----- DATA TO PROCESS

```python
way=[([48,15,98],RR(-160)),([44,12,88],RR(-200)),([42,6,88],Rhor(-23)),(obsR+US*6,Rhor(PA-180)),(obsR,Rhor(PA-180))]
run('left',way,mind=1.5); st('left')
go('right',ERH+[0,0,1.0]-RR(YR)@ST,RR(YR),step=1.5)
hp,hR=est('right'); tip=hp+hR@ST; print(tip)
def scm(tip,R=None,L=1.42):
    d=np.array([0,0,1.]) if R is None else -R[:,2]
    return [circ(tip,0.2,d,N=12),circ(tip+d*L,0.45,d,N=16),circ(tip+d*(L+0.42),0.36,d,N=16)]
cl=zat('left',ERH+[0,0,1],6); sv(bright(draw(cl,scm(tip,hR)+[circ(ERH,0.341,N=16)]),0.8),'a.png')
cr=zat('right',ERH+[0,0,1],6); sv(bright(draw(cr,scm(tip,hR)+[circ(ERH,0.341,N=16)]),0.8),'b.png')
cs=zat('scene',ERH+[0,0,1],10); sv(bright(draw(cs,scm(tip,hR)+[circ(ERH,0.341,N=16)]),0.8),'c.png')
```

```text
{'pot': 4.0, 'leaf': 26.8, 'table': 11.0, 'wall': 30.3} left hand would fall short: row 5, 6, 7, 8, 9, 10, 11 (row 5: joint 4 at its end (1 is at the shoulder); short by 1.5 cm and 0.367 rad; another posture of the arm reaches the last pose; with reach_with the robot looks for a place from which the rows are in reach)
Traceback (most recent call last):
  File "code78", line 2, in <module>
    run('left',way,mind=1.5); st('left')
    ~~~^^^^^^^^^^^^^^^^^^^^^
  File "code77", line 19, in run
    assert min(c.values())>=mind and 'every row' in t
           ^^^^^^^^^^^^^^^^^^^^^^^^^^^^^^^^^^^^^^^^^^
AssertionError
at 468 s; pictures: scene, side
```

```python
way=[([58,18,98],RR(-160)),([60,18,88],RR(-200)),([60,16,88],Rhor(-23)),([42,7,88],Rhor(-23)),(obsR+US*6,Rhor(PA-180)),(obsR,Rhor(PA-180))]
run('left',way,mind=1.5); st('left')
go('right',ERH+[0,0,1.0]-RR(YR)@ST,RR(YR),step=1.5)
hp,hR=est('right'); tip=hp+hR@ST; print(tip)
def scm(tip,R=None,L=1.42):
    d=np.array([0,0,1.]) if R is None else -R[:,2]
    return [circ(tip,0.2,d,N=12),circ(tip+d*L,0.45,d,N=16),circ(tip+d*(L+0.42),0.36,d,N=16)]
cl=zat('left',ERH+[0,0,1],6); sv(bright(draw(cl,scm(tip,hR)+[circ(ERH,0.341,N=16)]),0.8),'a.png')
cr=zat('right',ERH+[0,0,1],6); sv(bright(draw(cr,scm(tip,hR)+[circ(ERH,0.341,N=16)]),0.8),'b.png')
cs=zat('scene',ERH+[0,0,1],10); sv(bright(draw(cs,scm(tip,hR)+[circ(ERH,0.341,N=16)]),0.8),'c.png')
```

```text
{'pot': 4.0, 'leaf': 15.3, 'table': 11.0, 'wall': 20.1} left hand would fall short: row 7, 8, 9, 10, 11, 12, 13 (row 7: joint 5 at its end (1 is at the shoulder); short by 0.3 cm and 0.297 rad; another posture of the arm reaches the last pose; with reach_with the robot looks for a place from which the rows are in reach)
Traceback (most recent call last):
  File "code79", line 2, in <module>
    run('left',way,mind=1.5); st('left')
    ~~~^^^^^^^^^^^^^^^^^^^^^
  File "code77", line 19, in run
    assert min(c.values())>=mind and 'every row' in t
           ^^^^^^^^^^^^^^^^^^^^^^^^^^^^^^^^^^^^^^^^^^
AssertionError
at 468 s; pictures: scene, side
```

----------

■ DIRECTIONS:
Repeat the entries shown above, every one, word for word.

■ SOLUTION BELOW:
```python
way=[([48,15,98],RR(-160)),([44,12,88],RR(-200)),([42,6,88],Rhor(-23)),(obsR+US*6,Rhor(PA-180)),(obsR,Rhor(PA-180))]
run('left',way,mind=1.5); st('left')
go('right',ERH+[0,0,1.0]-RR(YR)@ST,RR(YR),step=1.5)
hp,hR=est('right'); tip=hp+hR@ST; print(tip)
def scm(tip,R=None,L=1.42):
    d=np.array([0,0,1.]) if R is None else -R[:,2]
    return [circ(tip,0.2,d,N=12),circ(tip+d*L,0.45,d,N=16),circ(tip+d*(L+0.42),0.36,d,N=16)]
cl=zat('left',ERH+[0,0,1],6); sv(bright(draw(cl,scm(tip,hR)+[circ(ERH,0.341,N=16)]),0.8),'a.png')
cr=zat('right',ERH+[0,0,1],6); sv(bright(draw(cr,scm(tip,hR)+[circ(ERH,0.341,N=16)]),0.8),'b.png')
cs=zat('scene',ERH+[0,0,1],10); sv(bright(draw(cs,scm(tip,hR)+[circ(ERH,0.341,N=16)]),0.8),'c.png')
```

```text
{'pot': 4.0, 'leaf': 26.8, 'table': 11.0, 'wall': 30.3} left hand would fall short: row 5, 6, 7, 8, 9, 10, 11 (row 5: joint 4 at its end (1 is at the shoulder); short by 1.5 cm and 0.367 rad; another posture of the arm reaches the last pose; with reach_with the robot looks for a place from which the rows are in reach)
Traceback (most recent call last):
  File "code78", line 2, in <module>
    run('left',way,mind=1.5); st('left')
    ~~~^^^^^^^^^^^^^^^^^^^^^
  File "code77", line 19, in run
    assert min(c.values())>=mind and 'every row' in t
           ^^^^^^^^^^^^^^^^^^^^^^^^^^^^^^^^^^^^^^^^^^
AssertionError
at 468 s; pictures: scene, side
```

```python
way=[([58,18,98],RR(-160)),([60,18,88],RR(-200)),([60,16,88],Rhor(-23)),([42,7,88],Rhor(-23)),(obsR+US*6,Rhor(PA-180)),(obsR,Rhor(PA-180))]
run('left',way,mind=1.5); st('left')
go('right',ERH+[0,0,1.0]-RR(YR)@ST,RR(YR),step=1.5)
hp,hR=est('right'); tip=hp+hR@ST; print(tip)
def scm(tip,R=None,L=1.42):
    d=np.array([0,0,1.]) if R is None else -R[:,2]
    return [circ(tip,0.2,d,N=12),circ(tip+d*L,0.45,d,N=16),circ(tip+d*(L+0.42),0.36,d,N=16)]
cl=zat('left',ERH+[0,0,1],6); sv(bright(draw(cl,scm(tip,hR)+[circ(ERH,0.341,N=16)]),0.8),'a.png')
cr=zat('right',ERH+[0,0,1],6); sv(bright(draw(cr,scm(tip,hR)+[circ(ERH,0.341,N=16)]),0.8),'b.png')
cs=zat('scene',ERH+[0,0,1],10); sv(bright(draw(cs,scm(tip,hR)+[circ(ERH,0.341,N=16)]),0.8),'c.png')
```

```text
{'pot': 4.0, 'leaf': 15.3, 'table': 11.0, 'wall': 20.1} left hand would fall short: row 7, 8, 9, 10, 11, 12, 13 (row 7: joint 5 at its end (1 is at the shoulder); short by 0.3 cm and 0.297 rad; another posture of the arm reaches the last pose; with reach_with the robot looks for a place from which the rows are in reach)
Traceback (most recent call last):
  File "code79", line 2, in <module>
    run('left',way,mind=1.5); st('left')
    ~~~^^^^^^^^^^^^^^^^^^^^^
  File "code77", line 19, in run
    assert min(c.values())>=mind and 'every row' in t
           ^^^^^^^^^^^^^^^^^^^^^^^^^^^^^^^^^^^^^^^^^^
AssertionError
at 468 s; pictures: scene, side
```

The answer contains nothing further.